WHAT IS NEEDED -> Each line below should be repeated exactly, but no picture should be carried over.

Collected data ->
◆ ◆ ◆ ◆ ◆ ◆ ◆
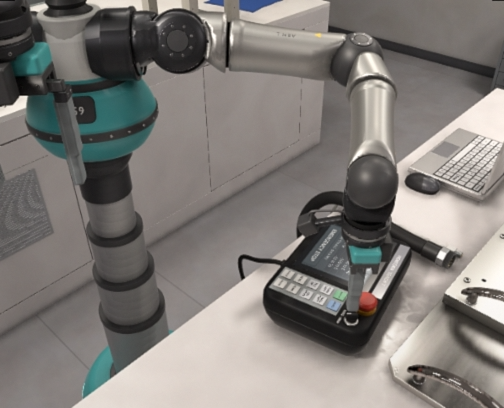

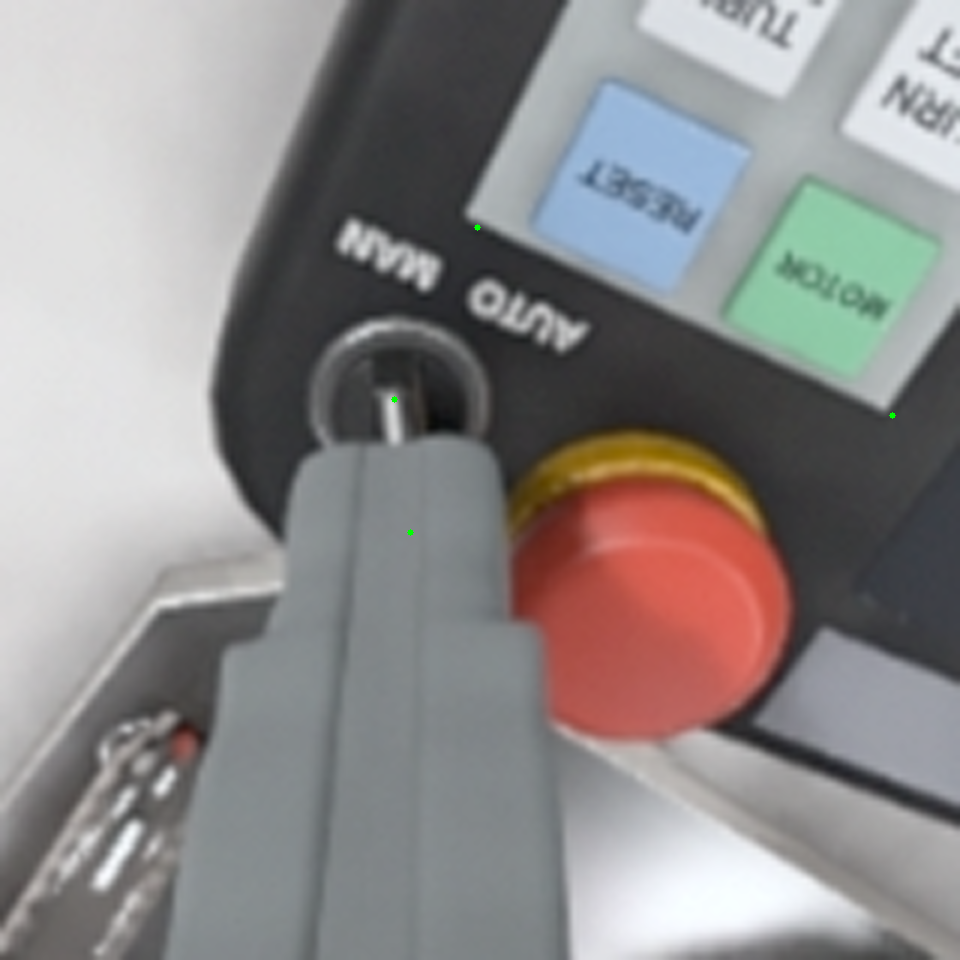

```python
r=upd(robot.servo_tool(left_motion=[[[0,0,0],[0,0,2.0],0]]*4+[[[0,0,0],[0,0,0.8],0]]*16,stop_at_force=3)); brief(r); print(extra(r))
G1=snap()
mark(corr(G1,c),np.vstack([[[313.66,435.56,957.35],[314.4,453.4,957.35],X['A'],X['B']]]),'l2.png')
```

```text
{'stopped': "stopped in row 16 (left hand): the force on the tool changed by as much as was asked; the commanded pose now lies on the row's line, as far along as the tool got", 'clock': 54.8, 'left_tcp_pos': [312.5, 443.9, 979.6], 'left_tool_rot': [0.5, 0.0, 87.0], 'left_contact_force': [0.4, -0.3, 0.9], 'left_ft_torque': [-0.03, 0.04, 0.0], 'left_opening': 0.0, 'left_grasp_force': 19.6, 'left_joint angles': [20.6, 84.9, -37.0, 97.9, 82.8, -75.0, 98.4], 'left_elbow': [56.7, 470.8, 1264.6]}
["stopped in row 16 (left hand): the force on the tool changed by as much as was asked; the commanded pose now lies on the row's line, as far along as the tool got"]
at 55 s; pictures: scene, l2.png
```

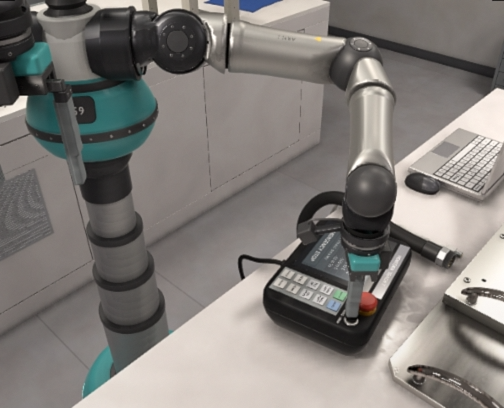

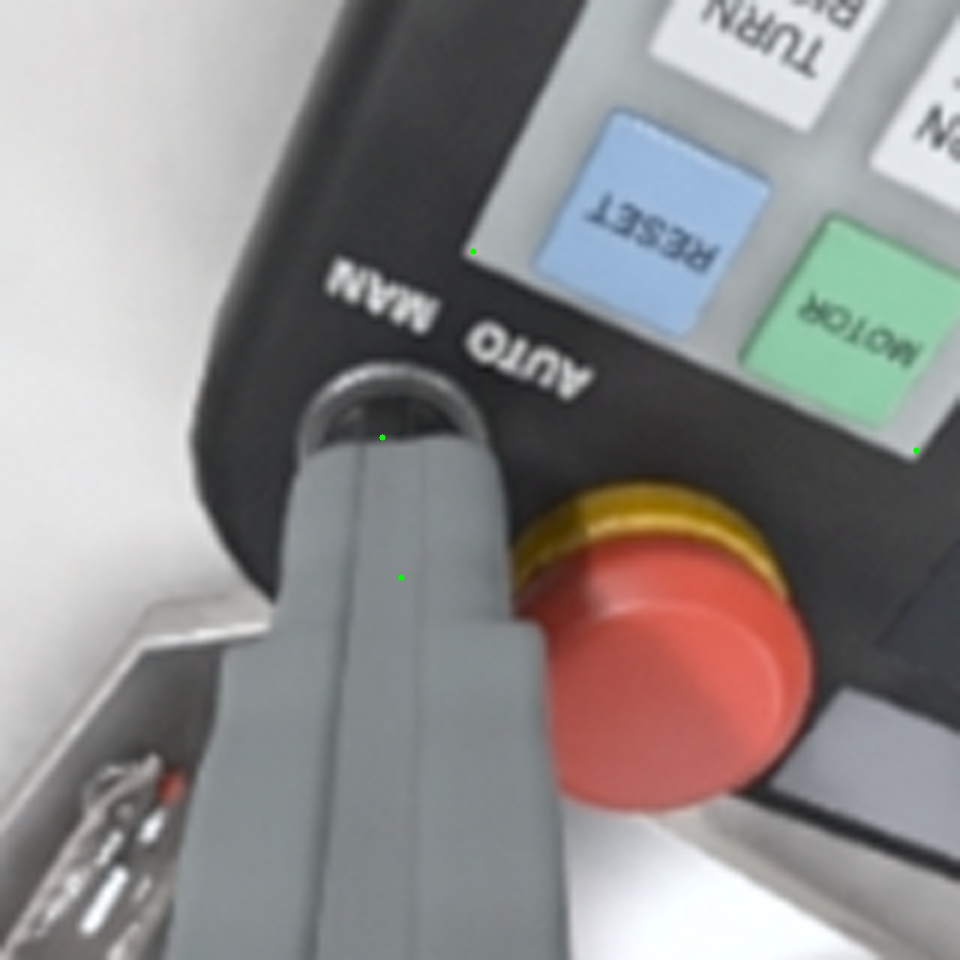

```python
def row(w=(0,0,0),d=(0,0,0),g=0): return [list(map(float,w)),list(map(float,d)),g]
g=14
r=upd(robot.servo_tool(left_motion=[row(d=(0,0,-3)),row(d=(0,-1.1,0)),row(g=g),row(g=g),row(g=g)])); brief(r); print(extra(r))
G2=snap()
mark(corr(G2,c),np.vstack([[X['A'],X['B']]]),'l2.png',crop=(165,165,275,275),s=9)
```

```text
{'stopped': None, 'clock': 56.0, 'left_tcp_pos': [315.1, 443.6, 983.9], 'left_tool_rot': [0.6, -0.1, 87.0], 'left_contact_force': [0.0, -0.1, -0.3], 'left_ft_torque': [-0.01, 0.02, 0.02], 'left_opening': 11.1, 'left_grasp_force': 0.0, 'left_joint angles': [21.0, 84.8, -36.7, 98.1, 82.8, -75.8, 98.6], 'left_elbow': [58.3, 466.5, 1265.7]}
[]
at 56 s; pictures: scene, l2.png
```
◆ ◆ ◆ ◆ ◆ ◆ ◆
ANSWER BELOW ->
```python
r=upd(robot.servo_tool(left_motion=[[[0,0,0],[0,0,2.0],0]]*4+[[[0,0,0],[0,0,0.8],0]]*16,stop_at_force=3)); brief(r); print(extra(r))
G1=snap()
mark(corr(G1,c),np.vstack([[[313.66,435.56,957.35],[314.4,453.4,957.35],X['A'],X['B']]]),'l2.png')
```

```text
{'stopped': "stopped in row 16 (left hand): the force on the tool changed by as much as was asked; the commanded pose now lies on the row's line, as far along as the tool got", 'clock': 54.8, 'left_tcp_pos': [312.5, 443.9, 979.6], 'left_tool_rot': [0.5, 0.0, 87.0], 'left_contact_force': [0.4, -0.3, 0.9], 'left_ft_torque': [-0.03, 0.04, 0.0], 'left_opening': 0.0, 'left_grasp_force': 19.6, 'left_joint angles': [20.6, 84.9, -37.0, 97.9, 82.8, -75.0, 98.4], 'left_elbow': [56.7, 470.8, 1264.6]}
["stopped in row 16 (left hand): the force on the tool changed by as much as was asked; the commanded pose now lies on the row's line, as far along as the tool got"]
at 55 s; pictures: scene, l2.png
```



```python
def row(w=(0,0,0),d=(0,0,0),g=0): return [list(map(float,w)),list(map(float,d)),g]
g=14
r=upd(robot.servo_tool(left_motion=[row(d=(0,0,-3)),row(d=(0,-1.1,0)),row(g=g),row(g=g),row(g=g)])); brief(r); print(extra(r))
G2=snap()
mark(corr(G2,c),np.vstack([[X['A'],X['B']]]),'l2.png',crop=(165,165,275,275),s=9)
```

```text
{'stopped': None, 'clock': 56.0, 'left_tcp_pos': [315.1, 443.6, 983.9], 'left_tool_rot': [0.6, -0.1, 87.0], 'left_contact_force': [0.0, -0.1, -0.3], 'left_ft_torque': [-0.01, 0.02, 0.02], 'left_opening': 11.1, 'left_grasp_force': 0.0, 'left_joint angles': [21.0, 84.8, -36.7, 98.1, 82.8, -75.8, 98.6], 'left_elbow': [58.3, 466.5, 1265.7]}
[]
at 56 s; pictures: scene, l2.png
```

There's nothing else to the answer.